相続税の計算の基礎となる財産の評価方法 3


前回は自用地の評価方法について解説しましたが、今回は土地を賃貸借した場合の評価について説明をします。

@建物を所有する目的で土地を賃借している場合、借地人はその土地を利用できる権利(借地権といいます)があります。この土地は地主から見ますと、正当な理由なしに借地人に出て行ってもらうことはできません。これは借地借家法という法律によって借地人が手厚く保護されているからです。
 貸し付けられている土地(貸宅地といいます)については、自用地の評価額から借地人の持っている借地権価額を控除して評価することにしています。この場合の借地権割合とは路線価図や倍率表に記載されています。これらに記載されているアルファベッドが借地権割合を示しております。
 A…90% B…80% C…70% D…60% E…50% F…40% G…30%となってます。
 概ね50%〜70%の地域が大半を占めます。

・貸宅地の評価額の算出法
貸宅地の評価額=その宅地の自用地の評価額×(1 ― 借地権割合)


・借地権の評価額の算出法
借地権の評価額=その宅地の自用地の評価額×借地権割合


A地主が自分の土地にアパート等を建てた場合の土地の評価について説明します。
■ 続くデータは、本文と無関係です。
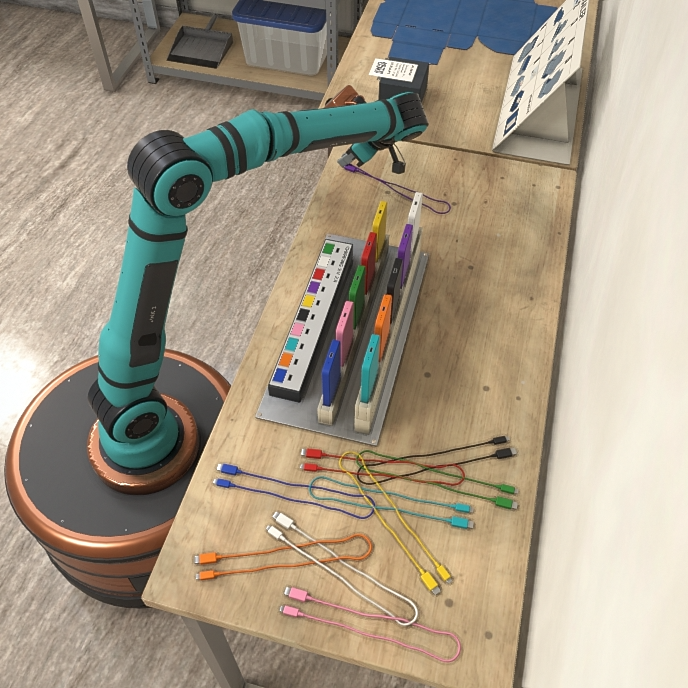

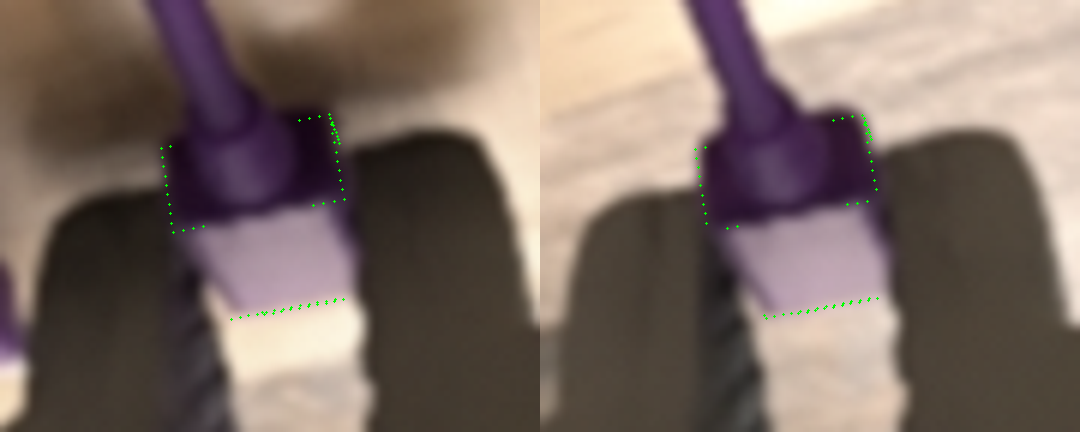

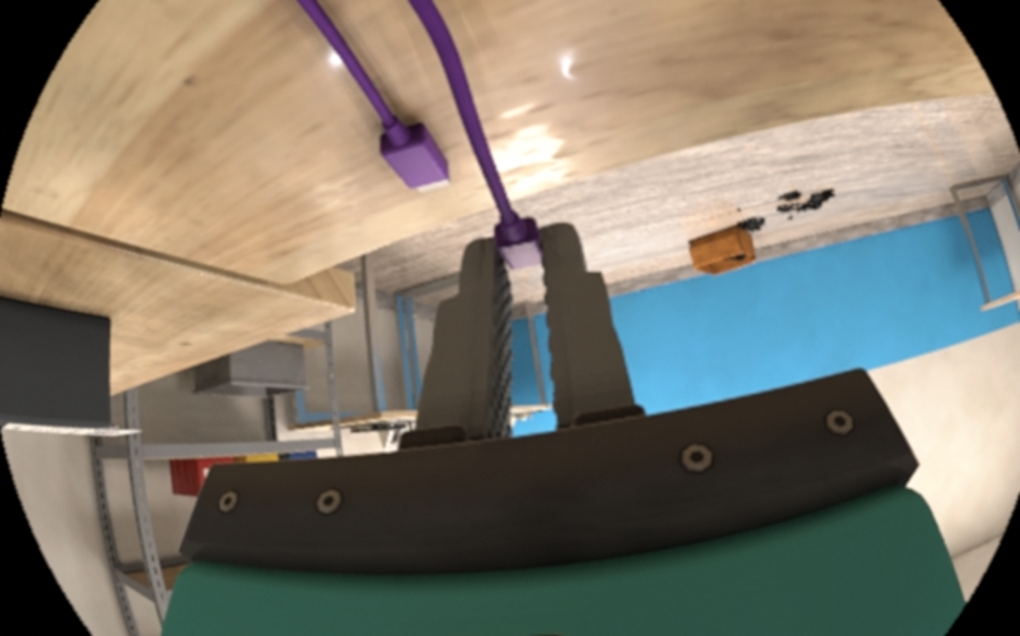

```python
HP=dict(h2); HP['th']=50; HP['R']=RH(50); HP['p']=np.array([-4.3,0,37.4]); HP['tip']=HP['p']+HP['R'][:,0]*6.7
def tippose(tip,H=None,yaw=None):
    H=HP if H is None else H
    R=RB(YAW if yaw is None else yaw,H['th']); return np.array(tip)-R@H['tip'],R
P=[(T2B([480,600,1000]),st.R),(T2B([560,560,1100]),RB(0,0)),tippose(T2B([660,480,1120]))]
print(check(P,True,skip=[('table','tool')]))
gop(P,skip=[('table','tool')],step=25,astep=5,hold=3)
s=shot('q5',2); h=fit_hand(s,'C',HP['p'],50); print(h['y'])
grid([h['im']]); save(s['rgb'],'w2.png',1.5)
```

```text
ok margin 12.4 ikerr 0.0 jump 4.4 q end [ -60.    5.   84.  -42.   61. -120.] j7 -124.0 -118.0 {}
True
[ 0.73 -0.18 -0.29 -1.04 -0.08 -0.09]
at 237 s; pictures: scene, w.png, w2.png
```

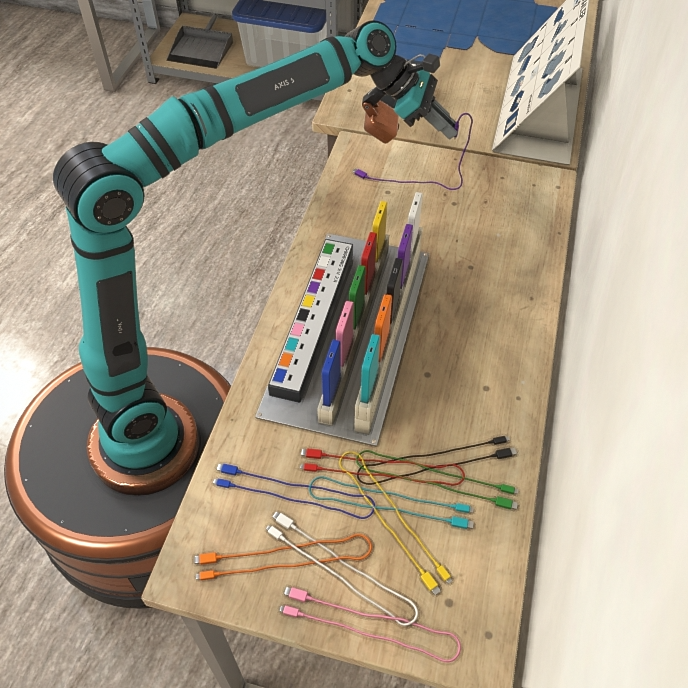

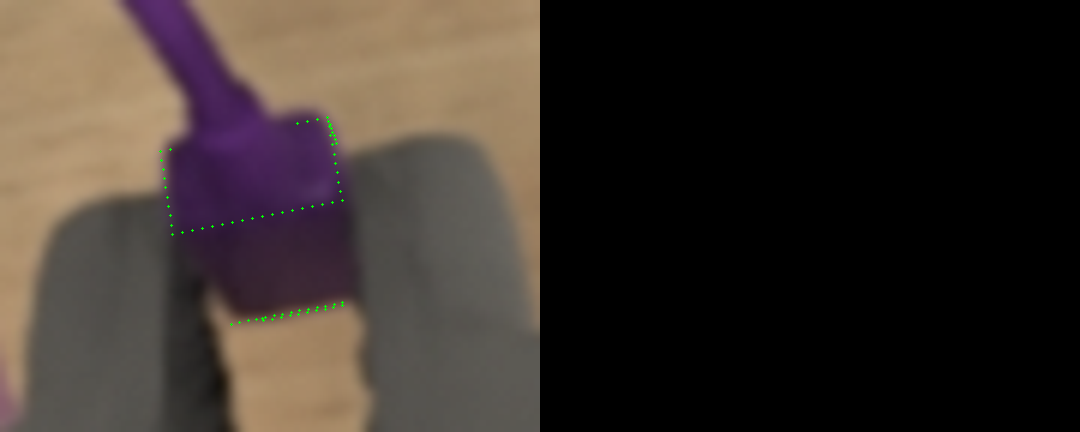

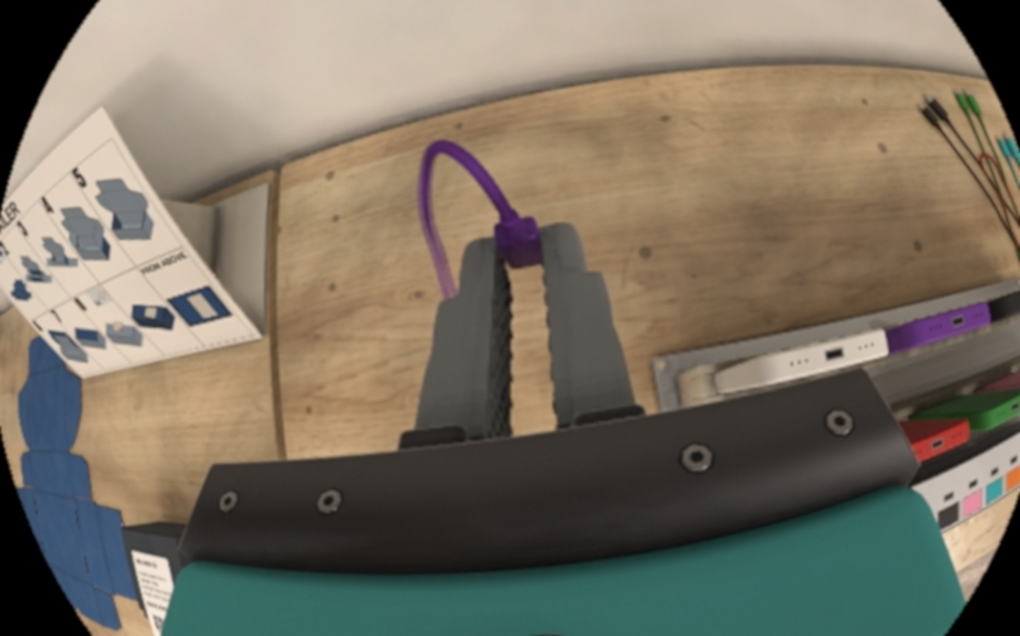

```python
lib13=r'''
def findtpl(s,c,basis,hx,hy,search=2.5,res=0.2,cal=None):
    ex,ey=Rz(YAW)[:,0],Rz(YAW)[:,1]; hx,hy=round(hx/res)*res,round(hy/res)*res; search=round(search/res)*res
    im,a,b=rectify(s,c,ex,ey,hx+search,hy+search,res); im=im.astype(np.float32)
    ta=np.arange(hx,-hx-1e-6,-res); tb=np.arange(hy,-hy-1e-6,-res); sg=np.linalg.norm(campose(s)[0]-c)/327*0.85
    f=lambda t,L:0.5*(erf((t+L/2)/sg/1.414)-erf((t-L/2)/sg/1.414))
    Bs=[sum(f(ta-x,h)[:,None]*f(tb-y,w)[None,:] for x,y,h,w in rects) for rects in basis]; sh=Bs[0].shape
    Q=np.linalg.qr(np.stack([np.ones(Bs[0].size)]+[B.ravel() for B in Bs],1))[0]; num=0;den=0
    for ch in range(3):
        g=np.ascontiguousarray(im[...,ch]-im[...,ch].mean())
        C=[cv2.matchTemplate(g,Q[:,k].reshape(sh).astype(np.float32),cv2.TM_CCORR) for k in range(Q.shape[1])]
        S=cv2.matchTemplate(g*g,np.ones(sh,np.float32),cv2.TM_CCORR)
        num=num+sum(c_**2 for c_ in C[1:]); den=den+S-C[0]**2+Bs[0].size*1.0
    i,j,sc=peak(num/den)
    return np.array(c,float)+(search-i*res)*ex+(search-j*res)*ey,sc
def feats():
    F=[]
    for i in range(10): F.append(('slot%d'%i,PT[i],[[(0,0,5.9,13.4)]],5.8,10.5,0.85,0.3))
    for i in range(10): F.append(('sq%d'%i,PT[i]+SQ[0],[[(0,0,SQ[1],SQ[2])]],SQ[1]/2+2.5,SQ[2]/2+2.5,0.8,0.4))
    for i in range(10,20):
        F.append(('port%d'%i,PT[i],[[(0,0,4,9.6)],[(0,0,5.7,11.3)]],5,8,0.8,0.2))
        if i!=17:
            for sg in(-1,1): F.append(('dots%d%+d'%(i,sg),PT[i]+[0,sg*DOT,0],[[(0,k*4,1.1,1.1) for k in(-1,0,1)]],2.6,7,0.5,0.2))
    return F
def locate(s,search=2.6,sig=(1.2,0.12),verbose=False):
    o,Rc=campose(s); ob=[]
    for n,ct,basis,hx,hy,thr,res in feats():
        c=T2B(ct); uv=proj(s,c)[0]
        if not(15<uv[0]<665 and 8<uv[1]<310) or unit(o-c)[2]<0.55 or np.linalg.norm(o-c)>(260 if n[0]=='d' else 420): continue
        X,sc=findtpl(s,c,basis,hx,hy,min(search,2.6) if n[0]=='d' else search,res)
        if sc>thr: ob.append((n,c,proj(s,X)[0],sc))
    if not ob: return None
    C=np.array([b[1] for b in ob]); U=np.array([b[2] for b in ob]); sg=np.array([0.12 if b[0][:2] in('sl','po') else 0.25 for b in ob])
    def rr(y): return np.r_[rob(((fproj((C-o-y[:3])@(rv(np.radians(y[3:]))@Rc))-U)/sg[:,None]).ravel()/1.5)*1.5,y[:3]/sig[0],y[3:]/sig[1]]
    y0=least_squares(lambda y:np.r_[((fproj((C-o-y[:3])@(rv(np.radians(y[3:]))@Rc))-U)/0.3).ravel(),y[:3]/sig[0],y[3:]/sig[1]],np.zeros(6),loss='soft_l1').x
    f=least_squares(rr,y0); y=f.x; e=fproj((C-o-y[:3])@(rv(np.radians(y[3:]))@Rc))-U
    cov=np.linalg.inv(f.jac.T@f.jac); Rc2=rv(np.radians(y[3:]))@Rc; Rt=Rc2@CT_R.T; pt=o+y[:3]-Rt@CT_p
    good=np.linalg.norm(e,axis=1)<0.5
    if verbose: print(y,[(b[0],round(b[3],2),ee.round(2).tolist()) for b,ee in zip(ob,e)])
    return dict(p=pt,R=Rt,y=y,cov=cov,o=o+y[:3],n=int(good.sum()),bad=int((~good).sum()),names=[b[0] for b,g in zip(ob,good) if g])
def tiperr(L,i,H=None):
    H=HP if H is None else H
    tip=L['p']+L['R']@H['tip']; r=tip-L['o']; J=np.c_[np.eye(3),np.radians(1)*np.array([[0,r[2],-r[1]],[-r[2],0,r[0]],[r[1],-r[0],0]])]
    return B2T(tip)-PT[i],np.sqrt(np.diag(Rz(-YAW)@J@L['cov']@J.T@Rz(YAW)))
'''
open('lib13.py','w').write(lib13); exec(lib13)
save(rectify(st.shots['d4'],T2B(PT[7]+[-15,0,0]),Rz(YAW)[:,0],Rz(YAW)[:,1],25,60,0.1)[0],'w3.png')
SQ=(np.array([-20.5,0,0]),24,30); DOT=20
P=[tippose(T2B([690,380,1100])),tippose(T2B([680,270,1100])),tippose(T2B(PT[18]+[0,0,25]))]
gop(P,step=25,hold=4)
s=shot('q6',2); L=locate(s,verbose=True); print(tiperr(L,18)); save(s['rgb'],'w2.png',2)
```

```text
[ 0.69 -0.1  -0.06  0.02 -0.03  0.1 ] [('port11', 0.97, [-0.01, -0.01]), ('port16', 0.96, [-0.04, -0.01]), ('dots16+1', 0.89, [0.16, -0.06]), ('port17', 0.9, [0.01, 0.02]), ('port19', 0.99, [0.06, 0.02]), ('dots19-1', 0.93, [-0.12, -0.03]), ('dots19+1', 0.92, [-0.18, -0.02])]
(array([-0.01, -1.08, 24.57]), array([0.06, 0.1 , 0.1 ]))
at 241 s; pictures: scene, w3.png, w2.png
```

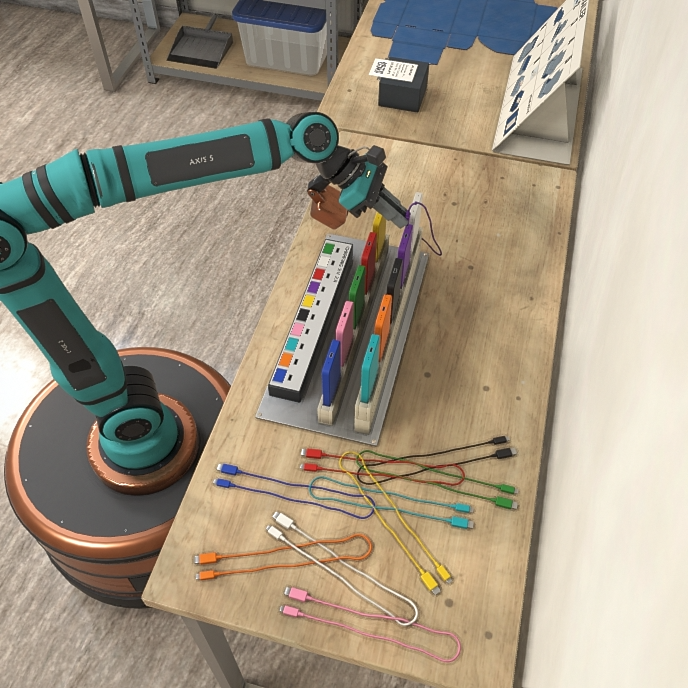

地主が建てたアパート等に借家人が賃借している場合の土地を貸家建付地と呼びます。貸宅地の場合、家屋は借地人の所有ですが、貸家建付地の場合は家屋も土地も地主の所有になります。
 貸家建付地は下記の算式で評価することにしています。

・貸家建付地の評価額の算出法
貸家建付地の評価額=その宅地の自用地の評価額×(1 ― 借地権割合×借家権割合)
※借家権割合は全国一律30%です。


以上のように色々な形態で貸し付けられている土地については、一定の評価減をして評価することとされています。
 次回は路線価方式の土地の評価についてもう少し詳しく説明をします。